I've got a DESeq2 design matrix question.
I have two groups of mice, young and old.
Mice in both groups have been given of 3 different treatments (control treatment (treatment zero), and two treatments of interest (treatment1 and treatment2). Some of the treated mice show a response to the treatment, some do not. The control treatment mice never show a response. Some of the old mice do not respond to one treatment.
I'd like to pull out:
1) the DEGs after treatment1 compared to treatment0 in young mice specific to the repsonse
2) the DEGs after treatment2 compared to treatment0 in young mice specific to the repsonse
3) the DEGs after treatment1 compared to treatment0 in old mice specific to the repsonse
4) the DEGs after treatment1 compared to treatment0 in old mice specific to the response
1) the differences between 1) and 3) (i.e. some sort of interaction term)
1) the differences between 2) and 4) (i.e. some sort of interaction term)
I know how to do all of this without addressing the response (i.e. as a simple interaction term based design of ~age+treatment +age:treatment) but I have no clue how to address the response variable and get only genes that are changing in the the responding mice.

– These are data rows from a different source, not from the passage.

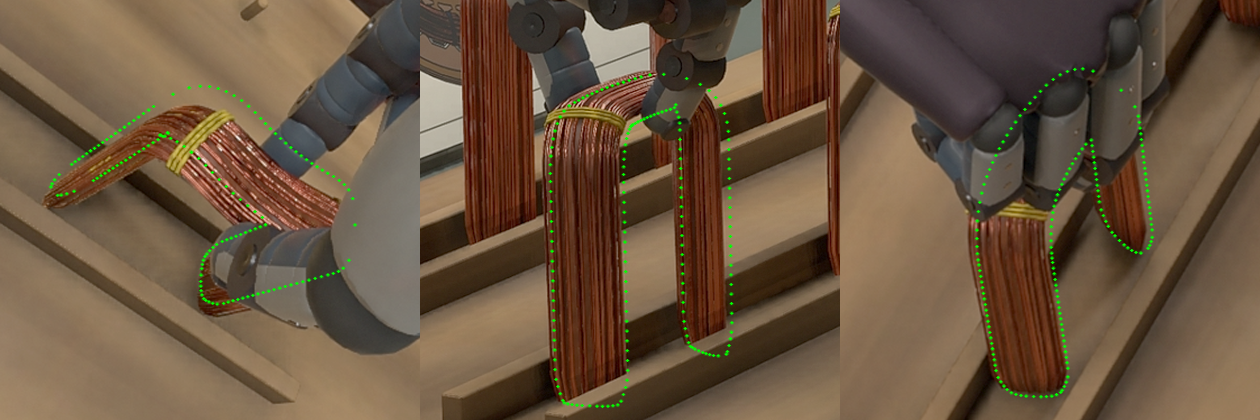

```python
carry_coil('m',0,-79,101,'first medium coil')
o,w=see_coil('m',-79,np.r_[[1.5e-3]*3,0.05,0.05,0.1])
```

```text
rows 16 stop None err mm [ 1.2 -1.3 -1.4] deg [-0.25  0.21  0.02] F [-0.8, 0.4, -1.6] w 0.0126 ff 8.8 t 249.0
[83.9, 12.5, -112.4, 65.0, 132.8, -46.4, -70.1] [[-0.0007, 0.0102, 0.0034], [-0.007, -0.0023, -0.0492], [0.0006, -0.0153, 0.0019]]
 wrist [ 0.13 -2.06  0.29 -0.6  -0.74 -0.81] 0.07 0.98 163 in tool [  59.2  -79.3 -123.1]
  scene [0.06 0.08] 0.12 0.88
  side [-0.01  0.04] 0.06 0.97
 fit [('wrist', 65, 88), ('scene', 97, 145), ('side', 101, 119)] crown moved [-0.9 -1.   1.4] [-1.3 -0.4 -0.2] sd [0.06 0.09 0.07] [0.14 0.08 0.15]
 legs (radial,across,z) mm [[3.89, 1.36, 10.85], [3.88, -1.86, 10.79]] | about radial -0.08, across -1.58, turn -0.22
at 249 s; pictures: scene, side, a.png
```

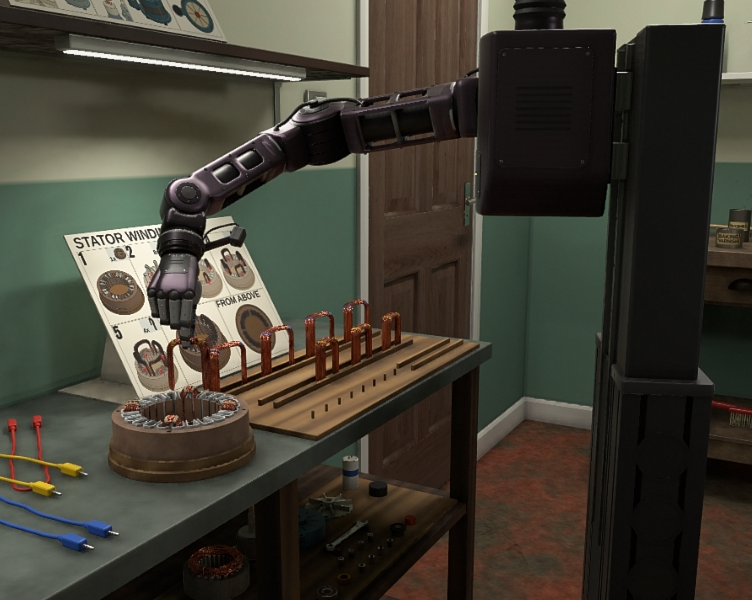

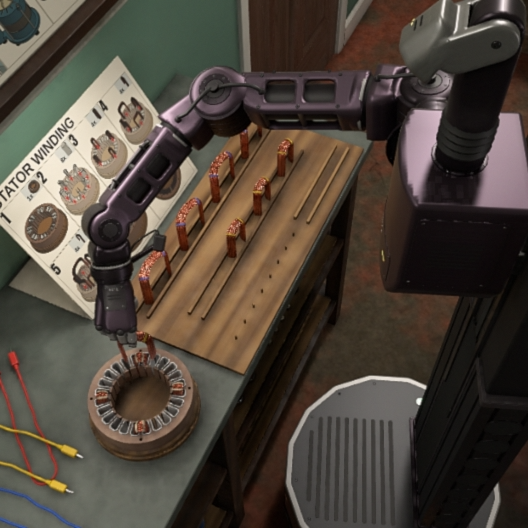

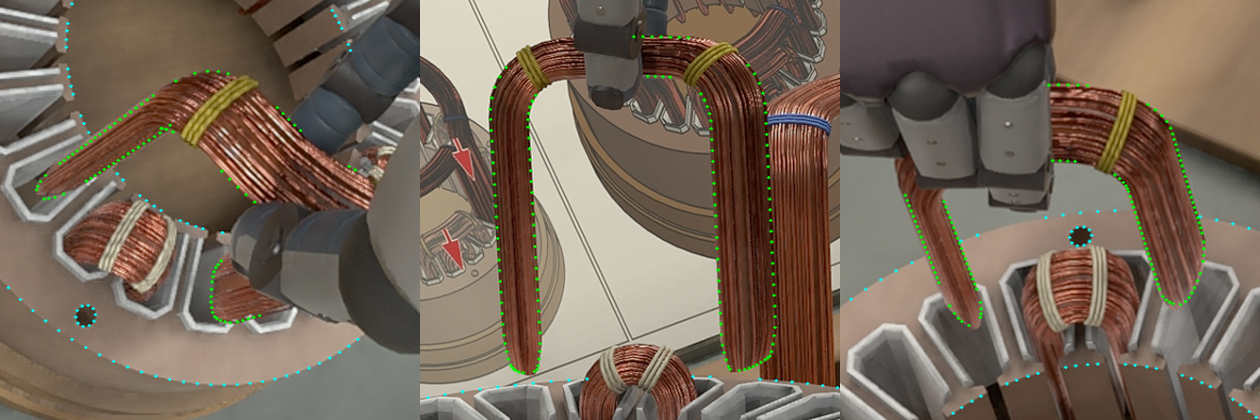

Is there a way to do this all in one design or should I be looking to split it up somehow?
Here's the metadata:
| age | treatment | response |
| Old | treatment0 | no_response |
| Old | treatment0 | no_response |
| Old | treatment0 | no_response |
| Old | treatment0 | no_response |
| Old | treatment0 | no_response |
| Old | treatment0 | no_response |
| Old | treatment0 | no_response |
| Old | treatment1 | no_response |
| Old | treatment1 | no_response |
| Old | treatment1 | no_response |
| Old | treatment1 | no_response |
| Old | treatment1 | no_response |
| Old | treatment1 | no_response |
| Old | treatment1 | no_response |
| Old | treatment1 | no_response |
| Old | treatment2 | no_response |
| Old | treatment2 | no_response |
| Old | treatment2 | no_response |
| Old | treatment2 | no_response |
| Old | treatment2 | no_response |
| Old | treatment2 | no_response |
| Old | treatment2 | reponse |
| Old | treatment2 | reponse |
| Young | treatment0 | no_response |
| Young | treatment0 | no_response |
| Young | treatment0 | no_response |
| Young | treatment0 | no_response |
| Young | treatment0 | no_response |
| Young | treatment0 | no_response |
| Young | treatment0 | no_response |
| Young | treatment1 | no_response |
| Young | treatment1 | no_response |
| Young | treatment1 | no_response |
| Young | treatment1 | no_response |
| Young | treatment1 | no_response |
| Young | treatment1 | reponse |
| Young | treatment1 | reponse |
| Young | treatment1 | reponse |
| Young | treatment1 | reponse |
| Young | treatment1 | reponse |
| Young | treatment1 | reponse |
| Young | treatment1 | response |
| Young | treatment2 | no_response |
| Young | treatment2 | no_response |
| Young | treatment2 | no_response |
| Young | treatment2 | no_response |
| Young | treatment2 | reponse |
| Young | treatment2 | reponse |
| Young | treatment2 | reponse |
| Young | treatment2 | reponse |
| Young | treatment2 | reponse |
| Young | treatment2 | reponse |
Thanks,
John
No, the responder status is a separate phenotype (whether the tumor regresses (response) after treatment or not (no_response))
Hmm, there is a bit of an issue here in splitting the samples based on a random effect. I see what you want to do though. I mean a practical approach, not dealing with the random effect problem, would be to have treatment with levels: control, trt1no, trt1yes, trt2no, trt2yes. There will be some fixing to do here, because you don't have old mice who are responders to trt1, so you can't fix that interaction term with age. You will have to remove such terms from the model.matrix manually (see vignette for code on that).
You could also think about using mixed effects models, but this isn't built in to DESeq2 obviously.
So, in general you're suggesting making a custom matrix, dropping out columns that are unrepresented in the metadata and then making contrasts to get at what I'm interested in?
After recoding the `treatment` variable, yes. From scanning, I think it's just one interaction that will have no samples to fit it, but you'll want to take a look at the model matrix.
Great! I should be good to go from here. Thanks!